Потом в один вечер он вернулся с Ойе, немного выпивший, немного взвинченный предстоящим на следующий день запуском, и нашёл свою комнатушку пустой. Ильзе, её цветастый саквояж, одежда, которую она обычно раскладывала на койке, всё исчезло. Не осталось ничего, кроме жалкого листа из журнала для записей (который хорошо служил Пёклеру для укрощения экспоненциальных кривых в линейные, более надёжные), на таких же листах она рисовала картинки своего Лунного дома. «Папи, они хотят, чтобы я вернулась обратно. Может мне позволят увидеть тебя снова. Я так надеюсь. Люблю тебя. Ильзе»

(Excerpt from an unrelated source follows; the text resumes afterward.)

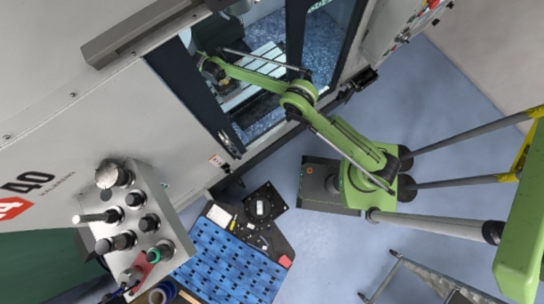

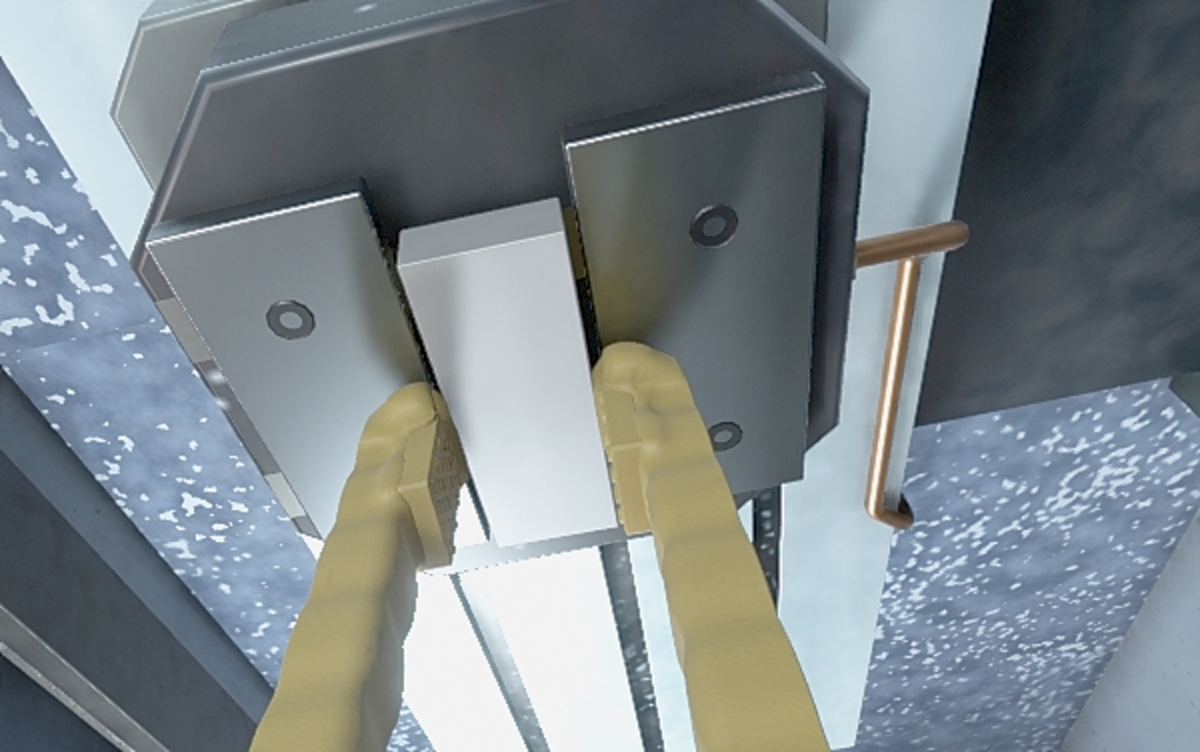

Курт Мондауген нашёл Пёклера лежащим на её койке, вдыхая то, что ему казалось запахом её волос на подушке. Потом он на какое-то время обезумел, говорил об убийстве Вайсмана, саботаже ракетной программы, что бросит работу и будет искать убежище в Англии... Мондауген сидел и выслушивал это всё, притронулся к Пёклеру раз-другой, курил свою трубку, пока наконец, в два или три часа ночи, Пёклер пересказал кучу нереальных опций, поплакал, наговорил проклятий, пробил дыру в комнатушку соседу, через которую услыхал храп человека дрыхшего без задних ног. Затем остыл до раздражённости элитарного инженера: «Они тупицы, не отличат синус от косинуса, а ещё хотят
– Если я устрою встречу с Вайсманом,– предложил Мондауген,– сможешь держаться вежливо? спокойно?
– Нет. С ним нет… Нет ещё.
–
Жертва в Пустоте!
Nur . . . ein . . . Op-fer!
Sehr ins Vakuum,
(“Может хоть кто-нибудь попользуется мною?”)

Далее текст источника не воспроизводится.